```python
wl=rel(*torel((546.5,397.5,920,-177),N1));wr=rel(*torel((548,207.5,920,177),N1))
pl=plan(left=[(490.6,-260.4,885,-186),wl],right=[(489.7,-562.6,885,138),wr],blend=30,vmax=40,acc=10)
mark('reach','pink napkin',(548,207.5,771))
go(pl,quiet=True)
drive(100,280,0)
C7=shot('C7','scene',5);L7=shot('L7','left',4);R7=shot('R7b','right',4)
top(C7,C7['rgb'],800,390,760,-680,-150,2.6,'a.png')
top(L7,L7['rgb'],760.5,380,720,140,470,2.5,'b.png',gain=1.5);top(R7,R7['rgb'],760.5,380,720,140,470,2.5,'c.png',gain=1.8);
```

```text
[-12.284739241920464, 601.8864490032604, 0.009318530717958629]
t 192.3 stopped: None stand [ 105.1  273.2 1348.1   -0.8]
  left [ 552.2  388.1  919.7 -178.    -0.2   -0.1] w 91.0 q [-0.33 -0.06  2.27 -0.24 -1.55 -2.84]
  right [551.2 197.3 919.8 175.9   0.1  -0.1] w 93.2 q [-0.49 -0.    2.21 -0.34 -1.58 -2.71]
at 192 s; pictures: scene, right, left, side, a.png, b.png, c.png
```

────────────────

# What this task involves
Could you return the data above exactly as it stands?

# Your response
```python
wl=rel(*torel((546.5,397.5,920,-177),N1));wr=rel(*torel((548,207.5,920,177),N1))
pl=plan(left=[(490.6,-260.4,885,-186),wl],right=[(489.7,-562.6,885,138),wr],blend=30,vmax=40,acc=10)
mark('reach','pink napkin',(548,207.5,771))
go(pl,quiet=True)
drive(100,280,0)
C7=shot('C7','scene',5);L7=shot('L7','left',4);R7=shot('R7b','right',4)
top(C7,C7['rgb'],800,390,760,-680,-150,2.6,'a.png')
top(L7,L7['rgb'],760.5,380,720,140,470,2.5,'b.png',gain=1.5);top(R7,R7['rgb'],760.5,380,720,140,470,2.5,'c.png',gain=1.8);
```

```text
[-12.284739241920464, 601.8864490032604, 0.009318530717958629]
t 192.3 stopped: None stand [ 105.1  273.2 1348.1   -0.8]
  left [ 552.2  388.1  919.7 -178.    -0.2   -0.1] w 91.0 q [-0.33 -0.06  2.27 -0.24 -1.55 -2.84]
  right [551.2 197.3 919.8 175.9   0.1  -0.1] w 93.2 q [-0.49 -0.    2.21 -0.34 -1.58 -2.71]
at 192 s; pictures: scene, right, left, side, a.png, b.png, c.png
```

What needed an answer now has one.